By Steve Draper,   Department of Psychology,   University of Glasgow.


  • Having all material protected. Even with guest logins unrestricted, this still means Google can't find it, and others feel unwelcome and may not enter. However this means a student can't find it using normal internet access and Google: instead they must go to a meeting and write down without error the URL. So immediately VLEs are in practice only accessible to those who attend F2F meetings and lose the normal benefits and convenience of the internet. Colleagues can't view the material without special effort, prospective students can't see it, etc. In reality, only a tiny part of a course really needs protection (e.g. individuals' marks): the design is the inverse of what is appropriate.

  • Hiding course info from prospective students, from those with glitches in their signups, from colleagues
  • Above all, from Google so even legit students can't easily find it.
  • Basically, all courses have public and private aspects, so cannot have all the course info in one place, and VLEs thus fail in their primary idea of a single tool for putting on a course.
  • Restructuring them so that default is visible to the world, and page by page access control.
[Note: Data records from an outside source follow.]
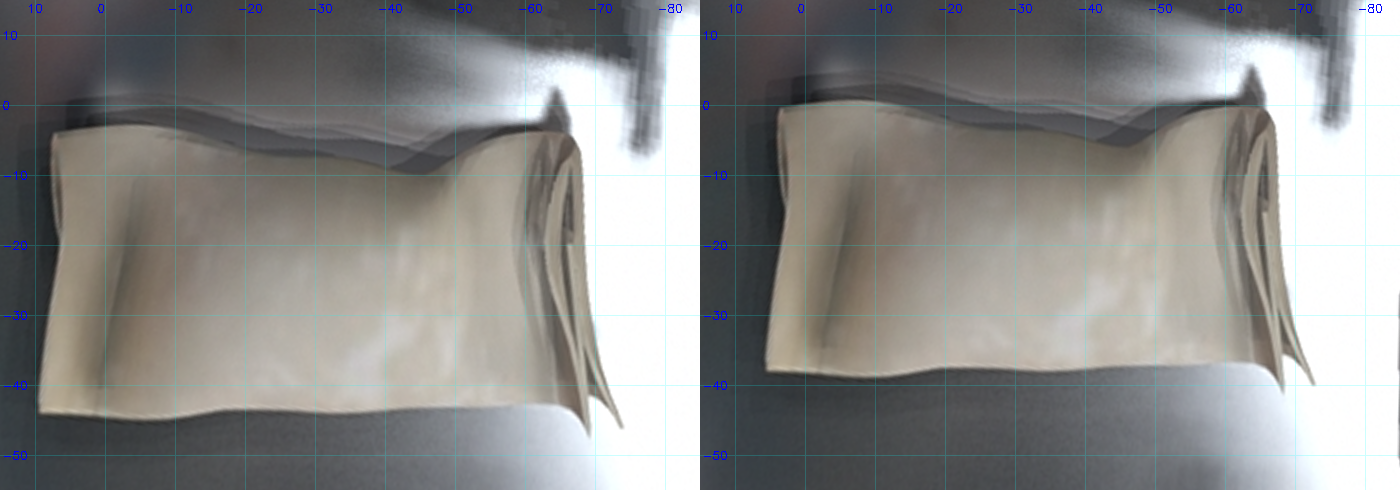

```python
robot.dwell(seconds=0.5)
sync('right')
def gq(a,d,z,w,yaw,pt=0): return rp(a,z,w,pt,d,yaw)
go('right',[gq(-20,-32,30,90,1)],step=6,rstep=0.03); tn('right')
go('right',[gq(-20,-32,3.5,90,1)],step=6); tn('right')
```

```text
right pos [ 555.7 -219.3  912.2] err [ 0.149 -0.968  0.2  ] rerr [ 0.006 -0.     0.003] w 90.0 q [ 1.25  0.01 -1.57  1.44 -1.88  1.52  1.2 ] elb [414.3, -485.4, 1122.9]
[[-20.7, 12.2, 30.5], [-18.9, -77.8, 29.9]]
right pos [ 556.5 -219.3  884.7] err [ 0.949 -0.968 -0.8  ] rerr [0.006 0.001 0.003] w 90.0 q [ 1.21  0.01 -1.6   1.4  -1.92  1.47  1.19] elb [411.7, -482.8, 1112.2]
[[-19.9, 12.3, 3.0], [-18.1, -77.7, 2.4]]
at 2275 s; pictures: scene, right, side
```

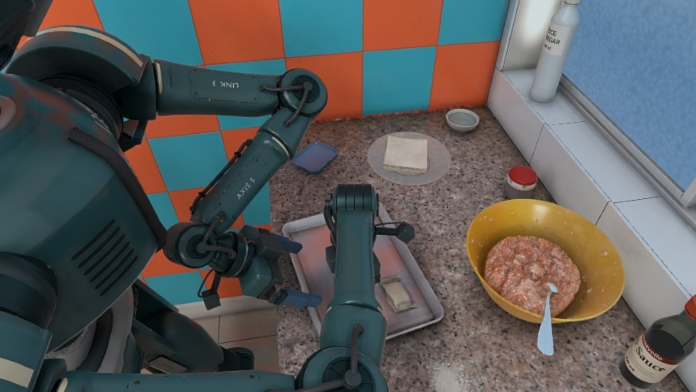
Only hide a few things e.g. grades; and write access to forums.
  • For students, should support them having one place to login for several courses; and a single feed combining notices/msgs from all these.
  • Hides bboards; prevents the serendipity of Ruskin getting Grayling joining in.
    [dougiamas reply: but you could invite grayling. A truly T-centric reply]
  • One stop place for students for all course docs.
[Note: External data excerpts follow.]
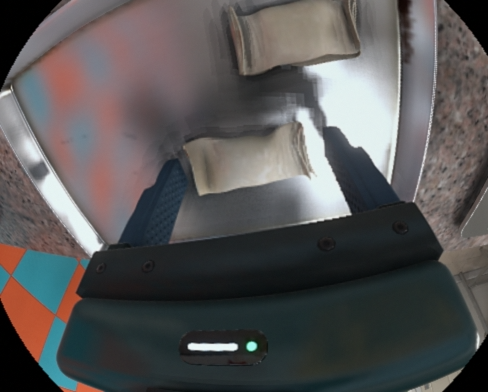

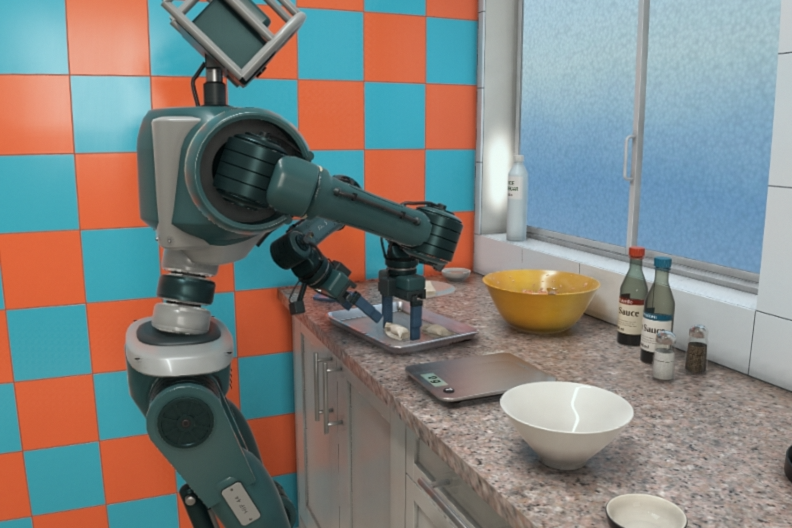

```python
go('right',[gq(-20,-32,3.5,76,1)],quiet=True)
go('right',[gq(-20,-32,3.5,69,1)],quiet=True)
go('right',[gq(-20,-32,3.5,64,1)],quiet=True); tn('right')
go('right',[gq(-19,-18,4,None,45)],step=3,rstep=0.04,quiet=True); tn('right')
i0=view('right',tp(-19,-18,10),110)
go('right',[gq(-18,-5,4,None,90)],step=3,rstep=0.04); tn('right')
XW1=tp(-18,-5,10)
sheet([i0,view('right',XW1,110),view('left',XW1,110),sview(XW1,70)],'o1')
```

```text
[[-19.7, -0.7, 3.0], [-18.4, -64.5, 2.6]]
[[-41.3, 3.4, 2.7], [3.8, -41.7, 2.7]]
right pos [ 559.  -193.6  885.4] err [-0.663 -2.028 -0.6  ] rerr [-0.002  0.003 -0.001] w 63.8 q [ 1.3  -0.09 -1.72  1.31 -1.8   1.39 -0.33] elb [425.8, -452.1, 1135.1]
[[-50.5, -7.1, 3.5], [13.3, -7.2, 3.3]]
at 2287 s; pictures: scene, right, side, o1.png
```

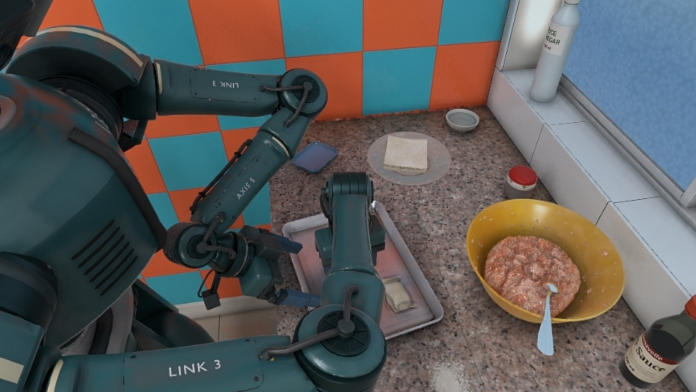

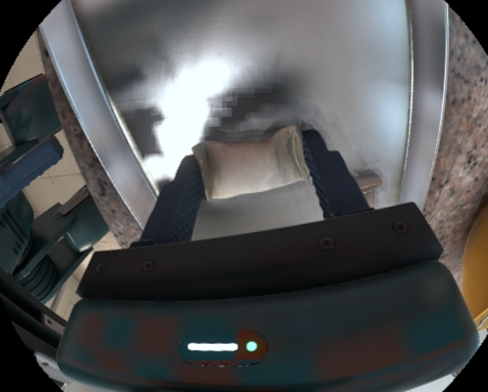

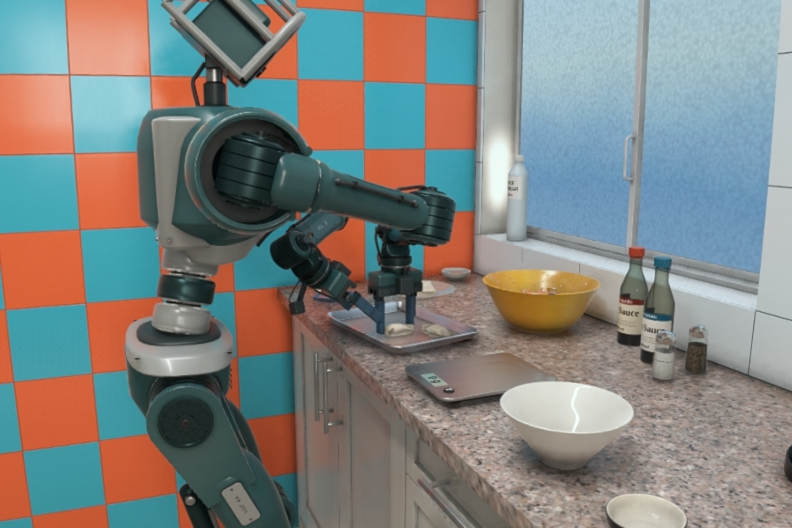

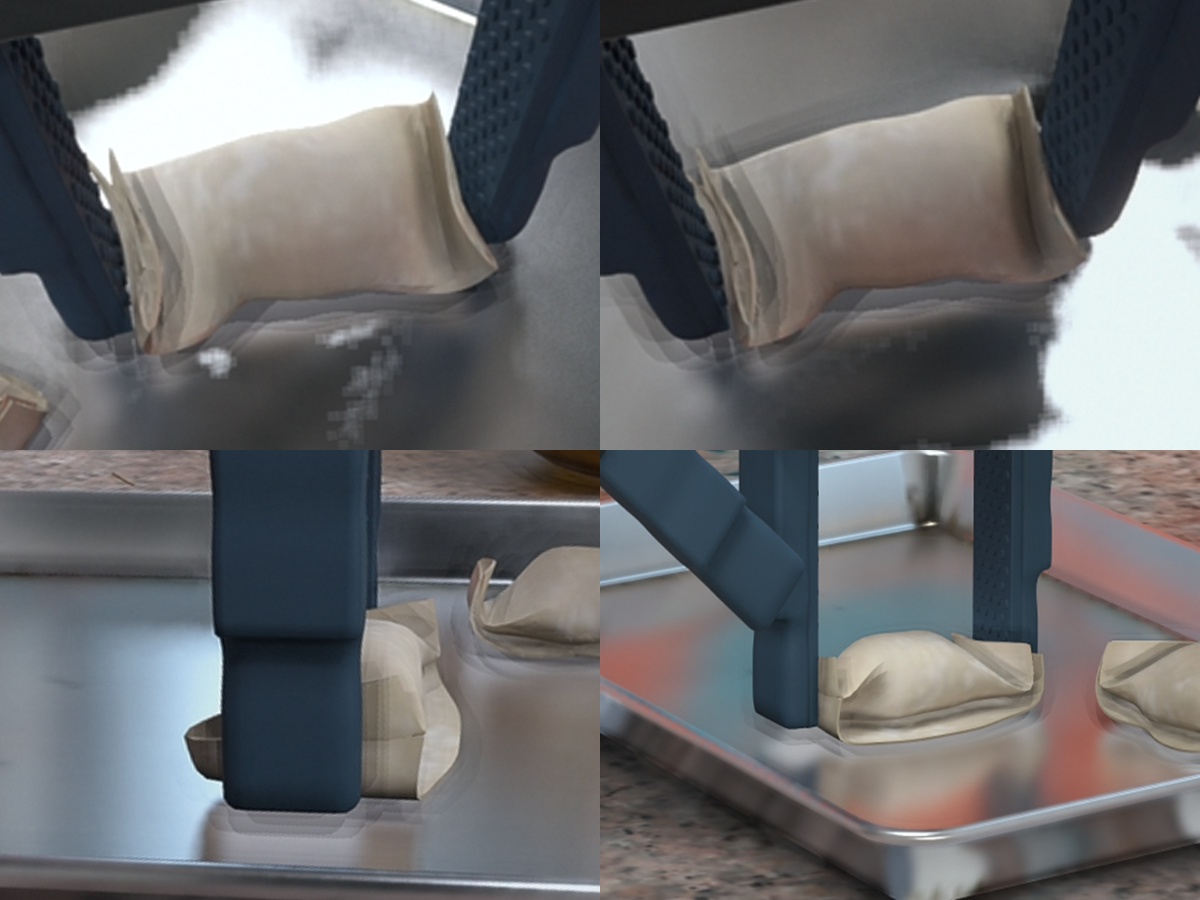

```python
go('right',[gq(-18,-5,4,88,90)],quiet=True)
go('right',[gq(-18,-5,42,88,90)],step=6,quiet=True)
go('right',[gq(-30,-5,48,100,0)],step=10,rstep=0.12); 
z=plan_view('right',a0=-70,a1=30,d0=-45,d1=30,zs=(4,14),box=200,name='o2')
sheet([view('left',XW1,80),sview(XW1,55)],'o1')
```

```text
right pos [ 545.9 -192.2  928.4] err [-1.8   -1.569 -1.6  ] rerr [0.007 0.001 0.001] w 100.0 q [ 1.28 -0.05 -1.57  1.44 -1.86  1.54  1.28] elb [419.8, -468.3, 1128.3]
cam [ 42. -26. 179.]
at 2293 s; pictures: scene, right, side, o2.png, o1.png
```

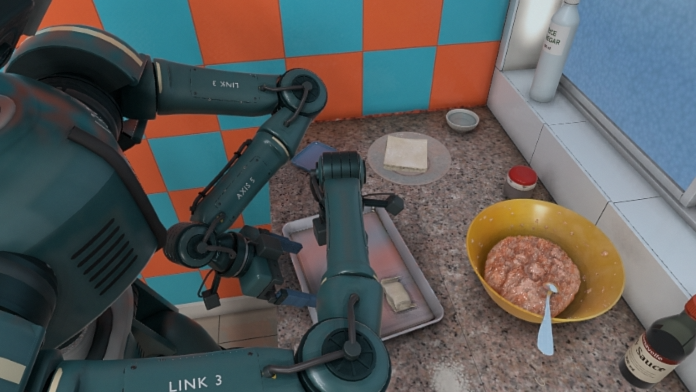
    In a talk, Martin Dougiamas listed the following approximate sequence in which teachers (academics) typically started to use different types of activity (feature) in Moodle (and no doubt this applies to other VLEs too). The conventional negative spin on this is "Isn't it awful, you introduce a VLE and staff just use it to dump their slides on it". (This ignores the fact that most students welcome this if, as often, they weren't getting access to the slides before.) However a positive spin could be: "In the medium term, most HE staff are going to move through this developmental progression, and end up at the top end: far beyond where most were before in their teaching. So VLEs are a slow but powerful scaffolding that is improving teaching practices in HE."

    1. Put up the handouts
    2. Add a passive Forum
    3. Add Quizzes, Assignments (reduce management)
    4. Use Lesson, Wiki, Glossary, Database maybe
    5. Use the Forum seriously and actively
    6. Combine the activities into sequences
    7. Think more deeply about learning activities / design
    8. Use the Survey module, Workshop maybe
    9. Sharing ideas, active research, reflection

    What most of us most immediately recognise here, is that the first thing staff do is dump their slides on line: requires no real work. Next, we see forums created but no student activity on them. But next again (maybe a year or two later) staff discover how to stimulate student discussion.
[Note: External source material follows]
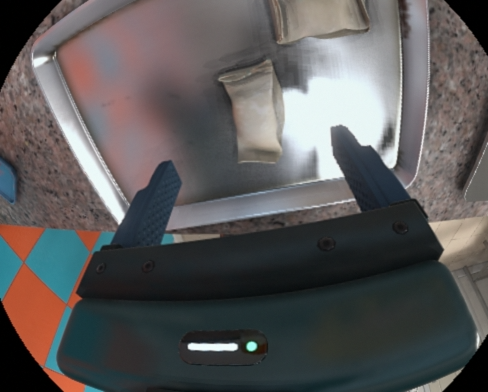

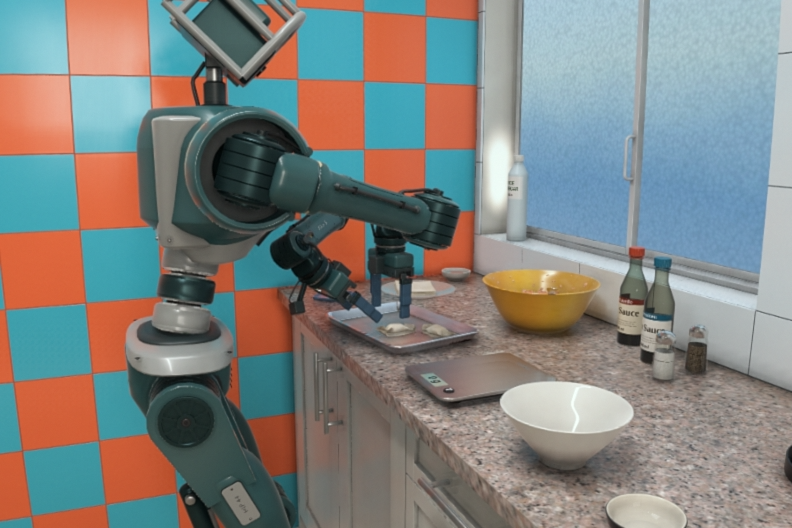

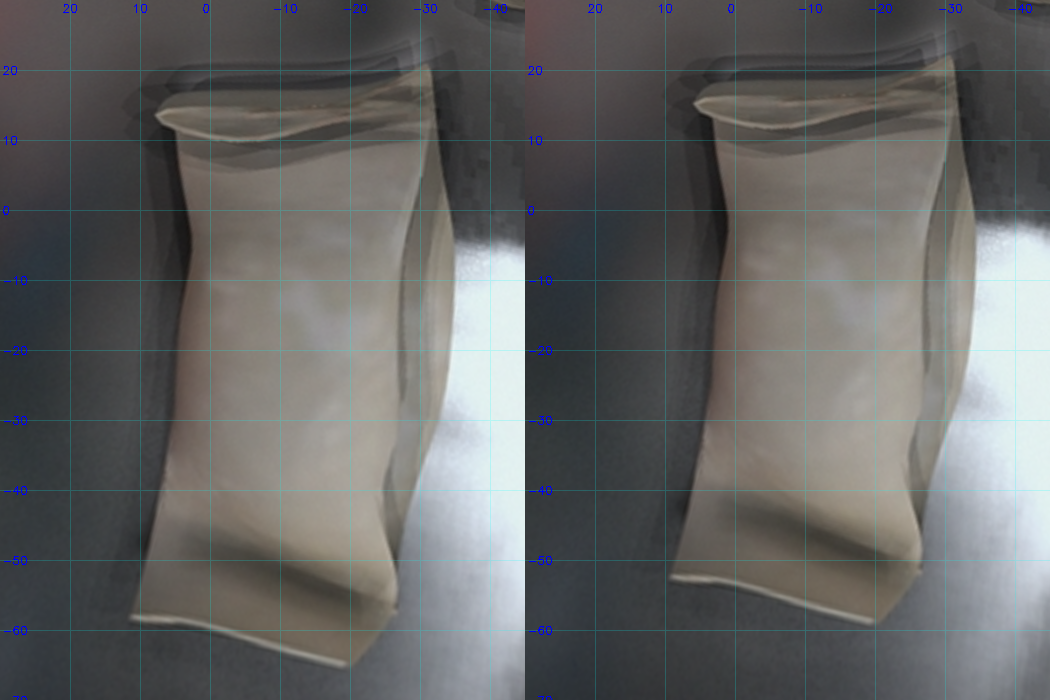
    Further on in the sequence, I can see echos of issues I've seen elsewhere: for instance going beyond isolated learning activities and thinking about piecing them together so that one leads to another (e.g. write your first draft of an assignment, students read each others', give each other comments, revise their own).

    And at the advanced end (the bottom), I see forms of "contingent teaching" where what the teacher picks up from the class changes what they do. Here (in Moodle) it is about using the Survey to get feedback on student views and ways of learning, just as Just In Time Teaching uses student answers to a quiz to determine what the next class will address.